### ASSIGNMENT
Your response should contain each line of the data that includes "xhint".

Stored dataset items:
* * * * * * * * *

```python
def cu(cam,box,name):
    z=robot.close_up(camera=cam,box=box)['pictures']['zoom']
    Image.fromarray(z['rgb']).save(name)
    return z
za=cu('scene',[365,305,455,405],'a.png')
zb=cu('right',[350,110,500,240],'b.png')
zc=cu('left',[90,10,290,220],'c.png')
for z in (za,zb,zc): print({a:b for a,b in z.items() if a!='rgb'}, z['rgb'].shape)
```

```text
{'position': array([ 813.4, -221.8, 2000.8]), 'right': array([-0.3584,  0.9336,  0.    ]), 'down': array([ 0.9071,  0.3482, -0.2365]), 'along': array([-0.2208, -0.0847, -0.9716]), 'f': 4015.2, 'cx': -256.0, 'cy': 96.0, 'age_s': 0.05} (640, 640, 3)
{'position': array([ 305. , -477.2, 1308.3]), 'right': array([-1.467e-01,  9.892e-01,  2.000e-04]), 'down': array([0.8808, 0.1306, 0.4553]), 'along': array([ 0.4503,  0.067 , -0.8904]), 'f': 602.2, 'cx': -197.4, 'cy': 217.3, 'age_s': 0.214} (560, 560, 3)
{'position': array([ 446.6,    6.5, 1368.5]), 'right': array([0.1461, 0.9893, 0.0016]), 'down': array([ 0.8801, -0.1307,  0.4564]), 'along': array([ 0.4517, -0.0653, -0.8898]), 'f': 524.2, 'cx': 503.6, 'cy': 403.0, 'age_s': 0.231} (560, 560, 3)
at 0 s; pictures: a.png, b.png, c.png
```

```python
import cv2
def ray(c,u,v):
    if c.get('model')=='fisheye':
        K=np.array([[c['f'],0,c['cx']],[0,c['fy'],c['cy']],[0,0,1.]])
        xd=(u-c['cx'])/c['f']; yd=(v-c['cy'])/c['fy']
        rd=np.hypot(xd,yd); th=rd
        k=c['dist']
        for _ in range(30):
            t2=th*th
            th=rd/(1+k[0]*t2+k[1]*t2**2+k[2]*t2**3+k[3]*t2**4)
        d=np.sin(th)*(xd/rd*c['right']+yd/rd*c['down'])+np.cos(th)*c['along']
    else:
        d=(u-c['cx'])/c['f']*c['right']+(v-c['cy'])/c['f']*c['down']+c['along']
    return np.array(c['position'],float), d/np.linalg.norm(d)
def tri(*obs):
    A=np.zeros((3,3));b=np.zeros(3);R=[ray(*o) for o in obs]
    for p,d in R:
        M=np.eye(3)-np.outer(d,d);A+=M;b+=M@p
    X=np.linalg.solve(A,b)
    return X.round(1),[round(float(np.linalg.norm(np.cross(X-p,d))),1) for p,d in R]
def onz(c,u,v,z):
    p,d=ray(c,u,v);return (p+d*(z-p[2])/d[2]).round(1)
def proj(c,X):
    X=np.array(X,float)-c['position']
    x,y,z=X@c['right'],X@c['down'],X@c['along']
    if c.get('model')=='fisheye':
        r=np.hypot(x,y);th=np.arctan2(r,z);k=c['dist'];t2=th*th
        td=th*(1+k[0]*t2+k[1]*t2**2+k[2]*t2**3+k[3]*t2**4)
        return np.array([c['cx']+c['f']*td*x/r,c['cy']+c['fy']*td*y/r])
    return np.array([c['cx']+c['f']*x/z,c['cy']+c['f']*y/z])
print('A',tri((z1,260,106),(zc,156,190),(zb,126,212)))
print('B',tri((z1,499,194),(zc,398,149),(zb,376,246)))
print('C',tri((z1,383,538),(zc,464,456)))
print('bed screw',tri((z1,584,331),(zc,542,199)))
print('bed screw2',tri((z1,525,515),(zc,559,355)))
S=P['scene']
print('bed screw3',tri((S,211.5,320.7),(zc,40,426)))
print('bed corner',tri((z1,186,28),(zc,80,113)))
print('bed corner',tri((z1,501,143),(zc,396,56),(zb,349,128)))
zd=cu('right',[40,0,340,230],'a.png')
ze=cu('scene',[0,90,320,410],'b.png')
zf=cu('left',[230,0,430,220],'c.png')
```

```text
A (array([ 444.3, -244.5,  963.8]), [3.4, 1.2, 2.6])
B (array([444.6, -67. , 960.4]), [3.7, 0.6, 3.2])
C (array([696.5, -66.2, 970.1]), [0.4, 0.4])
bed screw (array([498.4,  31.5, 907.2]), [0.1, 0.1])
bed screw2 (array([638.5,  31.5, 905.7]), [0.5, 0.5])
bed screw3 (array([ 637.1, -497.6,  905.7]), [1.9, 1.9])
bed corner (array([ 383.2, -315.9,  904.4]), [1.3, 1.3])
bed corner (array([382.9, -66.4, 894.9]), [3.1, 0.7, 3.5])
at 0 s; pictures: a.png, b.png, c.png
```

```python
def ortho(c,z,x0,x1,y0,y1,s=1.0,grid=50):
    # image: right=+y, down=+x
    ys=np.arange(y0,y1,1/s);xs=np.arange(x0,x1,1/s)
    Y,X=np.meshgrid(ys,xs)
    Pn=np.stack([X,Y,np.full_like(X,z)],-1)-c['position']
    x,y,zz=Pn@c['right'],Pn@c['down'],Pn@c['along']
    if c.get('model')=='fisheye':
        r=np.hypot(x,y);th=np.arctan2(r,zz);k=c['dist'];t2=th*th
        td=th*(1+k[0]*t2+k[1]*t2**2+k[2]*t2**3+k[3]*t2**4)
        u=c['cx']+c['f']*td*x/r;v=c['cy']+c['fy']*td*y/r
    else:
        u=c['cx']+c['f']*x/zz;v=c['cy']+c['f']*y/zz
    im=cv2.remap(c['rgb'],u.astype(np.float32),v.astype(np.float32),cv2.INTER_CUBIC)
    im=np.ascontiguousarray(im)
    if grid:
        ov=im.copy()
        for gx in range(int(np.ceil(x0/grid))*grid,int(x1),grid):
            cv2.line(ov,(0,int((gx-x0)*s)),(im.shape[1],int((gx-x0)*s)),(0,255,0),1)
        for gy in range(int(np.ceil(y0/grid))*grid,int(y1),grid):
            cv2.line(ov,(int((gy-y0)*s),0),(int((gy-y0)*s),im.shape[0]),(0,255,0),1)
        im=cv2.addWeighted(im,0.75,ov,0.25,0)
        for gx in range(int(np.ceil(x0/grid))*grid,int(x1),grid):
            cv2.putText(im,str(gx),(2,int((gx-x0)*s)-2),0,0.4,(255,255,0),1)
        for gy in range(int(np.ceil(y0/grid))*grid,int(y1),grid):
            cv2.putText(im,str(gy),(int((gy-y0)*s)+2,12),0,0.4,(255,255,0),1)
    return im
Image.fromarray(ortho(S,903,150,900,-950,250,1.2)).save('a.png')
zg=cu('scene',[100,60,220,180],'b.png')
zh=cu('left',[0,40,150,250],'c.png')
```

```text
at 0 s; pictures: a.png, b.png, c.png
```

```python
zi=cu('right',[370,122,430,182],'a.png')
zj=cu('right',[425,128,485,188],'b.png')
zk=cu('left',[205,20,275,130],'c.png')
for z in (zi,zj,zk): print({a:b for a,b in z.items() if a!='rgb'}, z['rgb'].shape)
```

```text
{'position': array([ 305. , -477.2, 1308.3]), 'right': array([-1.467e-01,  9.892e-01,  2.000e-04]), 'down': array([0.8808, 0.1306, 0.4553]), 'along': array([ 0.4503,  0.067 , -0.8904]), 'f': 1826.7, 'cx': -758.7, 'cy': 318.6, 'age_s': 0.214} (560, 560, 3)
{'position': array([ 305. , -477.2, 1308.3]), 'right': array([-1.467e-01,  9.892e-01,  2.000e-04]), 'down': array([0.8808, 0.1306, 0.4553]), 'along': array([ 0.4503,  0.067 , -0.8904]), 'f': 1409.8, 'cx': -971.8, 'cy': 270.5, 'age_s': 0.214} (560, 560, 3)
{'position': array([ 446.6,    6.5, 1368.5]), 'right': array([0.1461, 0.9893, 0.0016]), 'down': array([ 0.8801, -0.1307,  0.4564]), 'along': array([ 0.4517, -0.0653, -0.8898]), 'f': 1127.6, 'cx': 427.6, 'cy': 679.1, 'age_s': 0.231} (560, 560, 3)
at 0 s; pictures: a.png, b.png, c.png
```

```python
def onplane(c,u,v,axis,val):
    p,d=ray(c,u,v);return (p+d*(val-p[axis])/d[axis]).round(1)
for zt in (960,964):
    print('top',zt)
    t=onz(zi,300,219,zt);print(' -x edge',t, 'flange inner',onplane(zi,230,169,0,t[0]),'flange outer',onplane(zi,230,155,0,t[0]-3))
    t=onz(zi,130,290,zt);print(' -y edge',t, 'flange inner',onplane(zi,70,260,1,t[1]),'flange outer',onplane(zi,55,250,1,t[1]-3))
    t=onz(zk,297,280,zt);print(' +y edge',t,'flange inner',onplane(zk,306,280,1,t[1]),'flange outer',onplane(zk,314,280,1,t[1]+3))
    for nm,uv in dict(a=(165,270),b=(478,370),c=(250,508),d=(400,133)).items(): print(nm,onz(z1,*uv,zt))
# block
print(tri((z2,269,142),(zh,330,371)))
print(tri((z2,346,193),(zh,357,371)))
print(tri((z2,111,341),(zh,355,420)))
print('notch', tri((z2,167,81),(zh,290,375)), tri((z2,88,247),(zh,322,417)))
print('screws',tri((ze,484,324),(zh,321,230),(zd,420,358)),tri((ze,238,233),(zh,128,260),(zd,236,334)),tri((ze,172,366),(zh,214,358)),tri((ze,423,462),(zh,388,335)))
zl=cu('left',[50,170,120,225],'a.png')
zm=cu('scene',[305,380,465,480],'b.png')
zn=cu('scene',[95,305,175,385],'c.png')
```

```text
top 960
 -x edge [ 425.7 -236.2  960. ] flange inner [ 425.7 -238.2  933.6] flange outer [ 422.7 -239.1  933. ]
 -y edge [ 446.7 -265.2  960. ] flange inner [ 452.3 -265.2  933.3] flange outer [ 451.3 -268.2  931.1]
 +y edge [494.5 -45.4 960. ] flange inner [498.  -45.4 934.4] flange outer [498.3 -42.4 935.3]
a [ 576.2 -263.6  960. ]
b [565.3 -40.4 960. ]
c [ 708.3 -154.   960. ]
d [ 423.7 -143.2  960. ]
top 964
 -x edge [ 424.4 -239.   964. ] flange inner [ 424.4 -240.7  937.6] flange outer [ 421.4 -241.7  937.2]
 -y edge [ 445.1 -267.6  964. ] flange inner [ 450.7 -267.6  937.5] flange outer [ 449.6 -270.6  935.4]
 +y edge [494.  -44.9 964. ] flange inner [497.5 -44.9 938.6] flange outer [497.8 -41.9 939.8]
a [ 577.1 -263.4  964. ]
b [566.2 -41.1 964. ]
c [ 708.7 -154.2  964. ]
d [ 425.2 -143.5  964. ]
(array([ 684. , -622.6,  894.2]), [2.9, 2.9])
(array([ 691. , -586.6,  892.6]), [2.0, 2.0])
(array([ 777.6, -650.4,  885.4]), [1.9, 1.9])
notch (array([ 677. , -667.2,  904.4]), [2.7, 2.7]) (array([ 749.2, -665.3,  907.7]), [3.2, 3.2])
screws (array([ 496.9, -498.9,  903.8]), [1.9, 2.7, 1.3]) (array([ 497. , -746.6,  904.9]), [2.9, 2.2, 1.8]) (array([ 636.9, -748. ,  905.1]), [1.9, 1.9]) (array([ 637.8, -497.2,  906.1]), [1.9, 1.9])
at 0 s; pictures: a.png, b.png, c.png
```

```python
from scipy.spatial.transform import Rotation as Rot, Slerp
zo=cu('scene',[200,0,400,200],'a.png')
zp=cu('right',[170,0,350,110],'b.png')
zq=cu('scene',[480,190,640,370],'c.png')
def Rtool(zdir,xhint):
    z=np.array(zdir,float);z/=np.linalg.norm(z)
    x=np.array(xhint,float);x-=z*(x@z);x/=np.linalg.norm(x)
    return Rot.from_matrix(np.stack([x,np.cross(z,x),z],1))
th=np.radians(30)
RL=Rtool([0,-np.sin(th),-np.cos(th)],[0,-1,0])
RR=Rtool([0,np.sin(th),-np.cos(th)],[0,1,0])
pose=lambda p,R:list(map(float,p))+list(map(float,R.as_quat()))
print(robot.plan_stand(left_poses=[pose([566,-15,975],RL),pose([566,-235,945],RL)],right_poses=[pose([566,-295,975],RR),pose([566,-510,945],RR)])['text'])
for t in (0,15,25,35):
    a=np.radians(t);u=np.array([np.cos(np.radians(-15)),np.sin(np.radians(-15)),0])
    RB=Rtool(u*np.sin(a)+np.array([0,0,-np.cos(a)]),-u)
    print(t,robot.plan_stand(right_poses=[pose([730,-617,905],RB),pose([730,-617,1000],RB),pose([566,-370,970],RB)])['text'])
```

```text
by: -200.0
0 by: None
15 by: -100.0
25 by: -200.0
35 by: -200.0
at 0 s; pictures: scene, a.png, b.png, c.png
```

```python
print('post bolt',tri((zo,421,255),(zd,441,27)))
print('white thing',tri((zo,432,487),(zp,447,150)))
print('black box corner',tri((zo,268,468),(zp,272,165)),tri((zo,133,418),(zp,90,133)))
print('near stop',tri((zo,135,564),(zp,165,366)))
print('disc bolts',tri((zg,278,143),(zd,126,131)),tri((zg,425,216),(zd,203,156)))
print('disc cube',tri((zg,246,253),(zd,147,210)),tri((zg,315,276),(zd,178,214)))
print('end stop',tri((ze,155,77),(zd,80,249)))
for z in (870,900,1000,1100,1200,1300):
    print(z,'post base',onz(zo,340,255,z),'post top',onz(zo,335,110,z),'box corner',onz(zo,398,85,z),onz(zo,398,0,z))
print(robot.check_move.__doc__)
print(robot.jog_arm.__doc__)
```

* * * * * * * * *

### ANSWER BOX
def Rtool(zdir,xhint):
    x=np.array(xhint,float);x-=z*(x@z);x/=np.linalg.norm(x)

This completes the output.